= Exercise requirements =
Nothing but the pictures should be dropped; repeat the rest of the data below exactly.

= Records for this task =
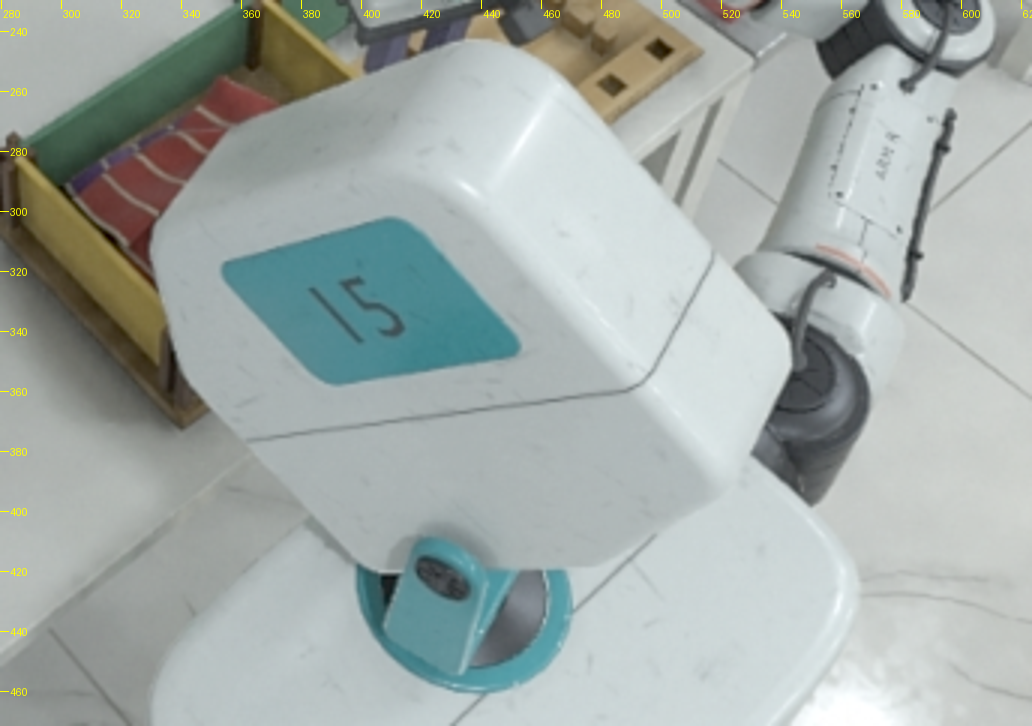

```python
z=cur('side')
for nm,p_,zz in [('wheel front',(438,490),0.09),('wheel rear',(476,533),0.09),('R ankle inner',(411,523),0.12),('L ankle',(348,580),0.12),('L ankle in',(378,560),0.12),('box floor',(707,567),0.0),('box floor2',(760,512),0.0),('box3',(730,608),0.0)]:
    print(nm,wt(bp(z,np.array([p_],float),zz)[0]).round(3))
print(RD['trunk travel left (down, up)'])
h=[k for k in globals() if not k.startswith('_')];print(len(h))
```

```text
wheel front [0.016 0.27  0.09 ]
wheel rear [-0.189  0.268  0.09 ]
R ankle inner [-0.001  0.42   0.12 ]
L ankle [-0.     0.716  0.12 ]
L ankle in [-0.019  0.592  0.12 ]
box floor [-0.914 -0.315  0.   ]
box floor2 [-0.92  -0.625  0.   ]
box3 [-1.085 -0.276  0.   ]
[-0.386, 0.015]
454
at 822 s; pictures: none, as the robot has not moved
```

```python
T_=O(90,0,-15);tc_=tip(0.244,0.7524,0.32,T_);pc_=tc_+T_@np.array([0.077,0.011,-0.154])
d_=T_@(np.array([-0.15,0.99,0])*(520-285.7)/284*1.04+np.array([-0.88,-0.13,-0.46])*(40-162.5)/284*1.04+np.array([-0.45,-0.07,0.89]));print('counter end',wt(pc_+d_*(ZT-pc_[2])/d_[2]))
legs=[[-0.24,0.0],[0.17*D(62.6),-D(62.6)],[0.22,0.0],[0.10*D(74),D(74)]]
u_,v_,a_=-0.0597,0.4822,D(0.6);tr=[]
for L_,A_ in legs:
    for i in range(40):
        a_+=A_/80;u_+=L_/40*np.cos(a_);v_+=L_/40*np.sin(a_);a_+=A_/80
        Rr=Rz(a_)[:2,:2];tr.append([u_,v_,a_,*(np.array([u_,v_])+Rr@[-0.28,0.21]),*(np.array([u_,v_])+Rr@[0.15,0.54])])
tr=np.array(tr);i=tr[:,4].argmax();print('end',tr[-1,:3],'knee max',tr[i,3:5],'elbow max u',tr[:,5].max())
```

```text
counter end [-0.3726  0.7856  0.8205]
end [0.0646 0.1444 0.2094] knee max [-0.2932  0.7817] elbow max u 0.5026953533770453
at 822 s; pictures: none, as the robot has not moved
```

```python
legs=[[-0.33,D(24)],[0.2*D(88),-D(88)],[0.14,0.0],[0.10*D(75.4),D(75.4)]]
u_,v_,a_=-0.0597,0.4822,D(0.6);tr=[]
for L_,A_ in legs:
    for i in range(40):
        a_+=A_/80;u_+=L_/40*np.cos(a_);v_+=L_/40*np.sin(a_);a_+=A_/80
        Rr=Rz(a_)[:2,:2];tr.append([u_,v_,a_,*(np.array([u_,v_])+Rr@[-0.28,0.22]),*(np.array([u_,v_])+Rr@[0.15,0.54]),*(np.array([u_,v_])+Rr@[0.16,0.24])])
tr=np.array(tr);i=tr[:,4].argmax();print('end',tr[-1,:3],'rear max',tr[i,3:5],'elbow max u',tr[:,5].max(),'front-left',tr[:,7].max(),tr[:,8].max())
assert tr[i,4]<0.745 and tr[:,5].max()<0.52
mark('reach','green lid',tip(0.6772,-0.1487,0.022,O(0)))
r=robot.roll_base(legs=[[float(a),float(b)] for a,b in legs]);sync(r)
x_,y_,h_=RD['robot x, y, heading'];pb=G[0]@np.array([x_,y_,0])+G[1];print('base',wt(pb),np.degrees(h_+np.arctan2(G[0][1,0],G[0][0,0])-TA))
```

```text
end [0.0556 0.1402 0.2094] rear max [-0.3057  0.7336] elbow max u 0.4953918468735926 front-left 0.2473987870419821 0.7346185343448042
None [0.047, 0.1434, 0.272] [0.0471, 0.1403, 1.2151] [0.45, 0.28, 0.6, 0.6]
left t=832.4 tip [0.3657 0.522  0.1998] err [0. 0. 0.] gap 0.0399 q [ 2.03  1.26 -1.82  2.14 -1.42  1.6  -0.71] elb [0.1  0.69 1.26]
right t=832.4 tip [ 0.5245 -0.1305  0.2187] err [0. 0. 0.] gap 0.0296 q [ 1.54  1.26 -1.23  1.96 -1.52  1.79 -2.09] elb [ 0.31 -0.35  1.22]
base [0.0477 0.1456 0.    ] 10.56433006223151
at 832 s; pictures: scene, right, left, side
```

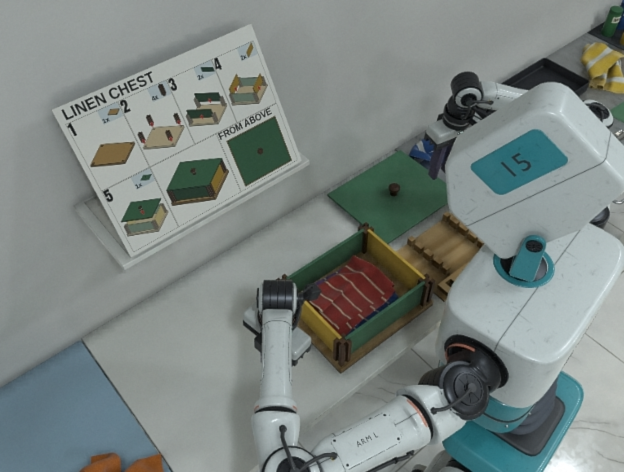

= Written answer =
```python
z=cur('side')
for nm,p_,zz in [('wheel front',(438,490),0.09),('wheel rear',(476,533),0.09),('R ankle inner',(411,523),0.12),('L ankle',(348,580),0.12),('L ankle in',(378,560),0.12),('box floor',(707,567),0.0),('box floor2',(760,512),0.0),('box3',(730,608),0.0)]:
    print(nm,wt(bp(z,np.array([p_],float),zz)[0]).round(3))
print(RD['trunk travel left (down, up)'])
h=[k for k in globals() if not k.startswith('_')];print(len(h))
```

```text
wheel front [0.016 0.27  0.09 ]
wheel rear [-0.189  0.268  0.09 ]
R ankle inner [-0.001  0.42   0.12 ]
L ankle [-0.     0.716  0.12 ]
L ankle in [-0.019  0.592  0.12 ]
box floor [-0.914 -0.315  0.   ]
box floor2 [-0.92  -0.625  0.   ]
box3 [-1.085 -0.276  0.   ]
[-0.386, 0.015]
454
at 822 s; pictures: none, as the robot has not moved
```

```python
T_=O(90,0,-15);tc_=tip(0.244,0.7524,0.32,T_);pc_=tc_+T_@np.array([0.077,0.011,-0.154])
d_=T_@(np.array([-0.15,0.99,0])*(520-285.7)/284*1.04+np.array([-0.88,-0.13,-0.46])*(40-162.5)/284*1.04+np.array([-0.45,-0.07,0.89]));print('counter end',wt(pc_+d_*(ZT-pc_[2])/d_[2]))
legs=[[-0.24,0.0],[0.17*D(62.6),-D(62.6)],[0.22,0.0],[0.10*D(74),D(74)]]
u_,v_,a_=-0.0597,0.4822,D(0.6);tr=[]
for L_,A_ in legs:
    for i in range(40):
        a_+=A_/80;u_+=L_/40*np.cos(a_);v_+=L_/40*np.sin(a_);a_+=A_/80
        Rr=Rz(a_)[:2,:2];tr.append([u_,v_,a_,*(np.array([u_,v_])+Rr@[-0.28,0.21]),*(np.array([u_,v_])+Rr@[0.15,0.54])])
tr=np.array(tr);i=tr[:,4].argmax();print('end',tr[-1,:3],'knee max',tr[i,3:5],'elbow max u',tr[:,5].max())
```

```text
counter end [-0.3726  0.7856  0.8205]
end [0.0646 0.1444 0.2094] knee max [-0.2932  0.7817] elbow max u 0.5026953533770453
at 822 s; pictures: none, as the robot has not moved
```

```python
legs=[[-0.33,D(24)],[0.2*D(88),-D(88)],[0.14,0.0],[0.10*D(75.4),D(75.4)]]
u_,v_,a_=-0.0597,0.4822,D(0.6);tr=[]
for L_,A_ in legs:
    for i in range(40):
        a_+=A_/80;u_+=L_/40*np.cos(a_);v_+=L_/40*np.sin(a_);a_+=A_/80
        Rr=Rz(a_)[:2,:2];tr.append([u_,v_,a_,*(np.array([u_,v_])+Rr@[-0.28,0.22]),*(np.array([u_,v_])+Rr@[0.15,0.54]),*(np.array([u_,v_])+Rr@[0.16,0.24])])
tr=np.array(tr);i=tr[:,4].argmax();print('end',tr[-1,:3],'rear max',tr[i,3:5],'elbow max u',tr[:,5].max(),'front-left',tr[:,7].max(),tr[:,8].max())
assert tr[i,4]<0.745 and tr[:,5].max()<0.52
mark('reach','green lid',tip(0.6772,-0.1487,0.022,O(0)))
r=robot.roll_base(legs=[[float(a),float(b)] for a,b in legs]);sync(r)
x_,y_,h_=RD['robot x, y, heading'];pb=G[0]@np.array([x_,y_,0])+G[1];print('base',wt(pb),np.degrees(h_+np.arctan2(G[0][1,0],G[0][0,0])-TA))
```

```text
end [0.0556 0.1402 0.2094] rear max [-0.3057  0.7336] elbow max u 0.4953918468735926 front-left 0.2473987870419821 0.7346185343448042
None [0.047, 0.1434, 0.272] [0.0471, 0.1403, 1.2151] [0.45, 0.28, 0.6, 0.6]
left t=832.4 tip [0.3657 0.522  0.1998] err [0. 0. 0.] gap 0.0399 q [ 2.03  1.26 -1.82  2.14 -1.42  1.6  -0.71] elb [0.1  0.69 1.26]
right t=832.4 tip [ 0.5245 -0.1305  0.2187] err [0. 0. 0.] gap 0.0296 q [ 1.54  1.26 -1.23  1.96 -1.52  1.79 -2.09] elb [ 0.31 -0.35  1.22]
base [0.0477 0.1456 0.    ] 10.56433006223151
at 832 s; pictures: scene, right, left, side
```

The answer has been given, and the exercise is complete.